In May 1991, after much public and private discussion of commercialization and privatization, the National Science Foundation (NSF) permitted commercial traffic to cross the NSFNET, provided that certain stipulations regarding cost recovery, surplus revenues, and quality of service were followed. [2 ]But the commingling of commercial and noncommercial traffic and providers posed serious policy dilemmas for NSF.
In 1993, NSF responded to the problem by moving to an entirely new architecture for the Internet. [3 ]The agency withdrew from backbone support altogether and tried to facilitate a commercial marketplace for Internet access composed of multiple, competing backbone providers. Commercial ISPs would be interconnected at five NSF-designated and partially supported network access points (NAPs). [4 ]The new architecture went into effect in 1995, and NSFNET was decommissioned in April of that year. The transition was so successful that no one noticed; indeed, within a few years of the changeover the NAPs' role as interconnection points had been minimized because most ISPs began to rely on private contracting with backbone and transit providers for most of their interconnection.
The supply of Internet connectivity by a commercial market was a major stimulus to the demand for domain names. For the new ISPs, domain name registration and IP address assignment became required inputs into their service provision and thus acquired commercial value. Ordinary households and businesses joining the Internet brought a consumer mentality rather than a technical-engineering perspective to the selection and utilization of domain names.

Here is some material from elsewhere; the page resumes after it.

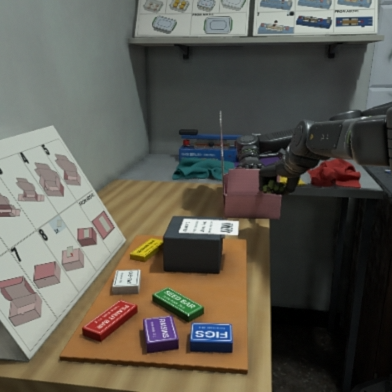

The most dramatic stimulus to the demand for domain names came from the emergence of the World Wide Web between 1990 and 1995. The World Wide Web was a client-server software application that made the Internet easier to navigate and more fun to use by linking and displaying documents (or other objects stored on networked computers) by means of a graphical user interface. The software code for Web servers and the first portable browser were created by European physicists at CERN in 1990 (Cailliau 1995). The Web was popularized by the public release of a graphical browser called Mosaic in early 1993 by the National Center for Supercomputer Applications in the United States. [5 ]
Only a year after its release, in January 1994, there were 20 million WWW users, 95 percent of them using Mosaic. The World Wide Web's hypertext transfer protocol (HTTP) had become the second most popular protocol on the Net, measured in terms of packet and byte counts on the NSFNET backbone. [6 ]After one more year, in early 1995, the World Wide Web passed the venerable file transfer protocol (ftp) as the application generating the most traffic on NSFNET. With the founding of Netscape in 1994, browsers and Web software became a commercial industry. Netscape released its first Navigator browser at the beginning of 1995 and quickly displaced Mosaic. Microsoft rushed Internet Explorer to market at the end of the year. With user-friendly, point-and-click navigation available, the Internet attracted a much broader base of users, including household consumers and small businesses. The Internet had suddenly become a mass medium for communication and commerce.

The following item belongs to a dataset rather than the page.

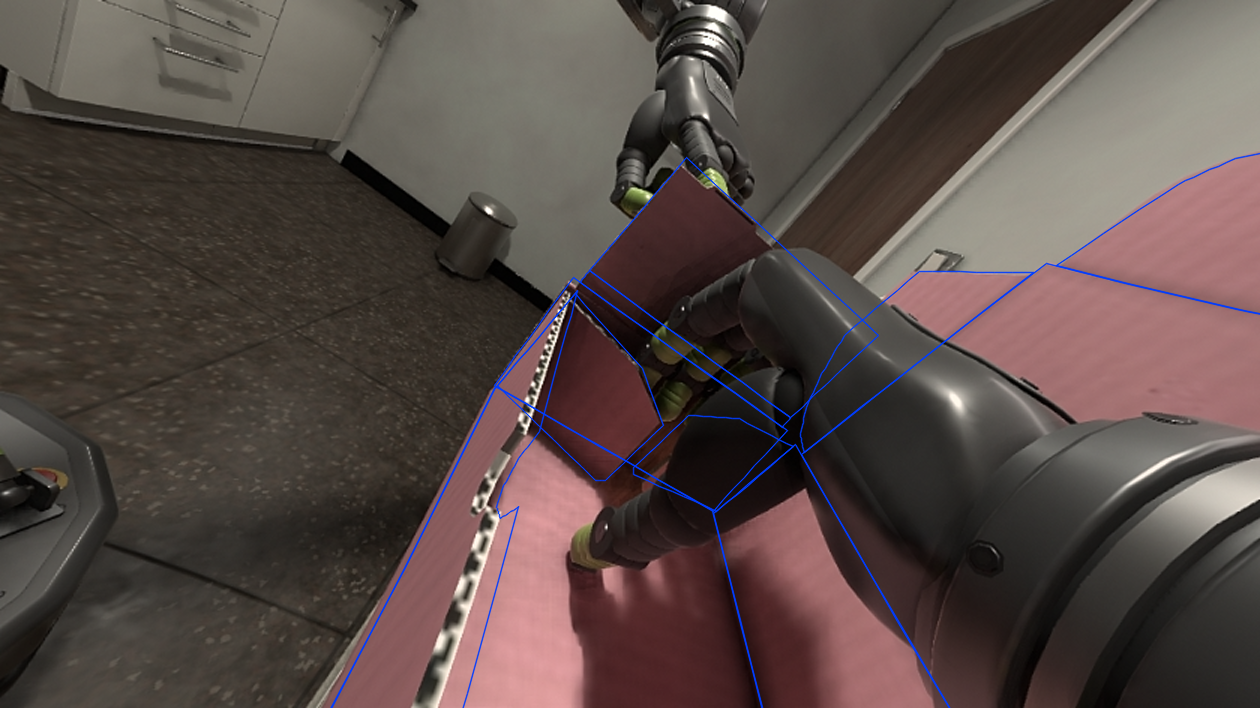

A quantum change now took place in the status of domain names. The Web had its own addressing standard, known as Uniform Resource Locators (URLs). URLs were designed to work like a networked extension of the familiar computer file name. Web documents or other resources were given names within a hierarchical directory structure, with directories separated by slashes. In order to take advantage of the global connectivity available over the Internet, URLs used a domain name as the top-level directory. The basic syntax of a URL could be represented thus:
http://<domain name>/<directory or resource name>/<directory or resource name>/etc . . .
The hierarchy to the right of the domain name could be as shallow or as deep as the person in charge of the Web site wanted. URLs were never intended to be visible to end users. The Web's inventors thought they would hide behind hyperlinks.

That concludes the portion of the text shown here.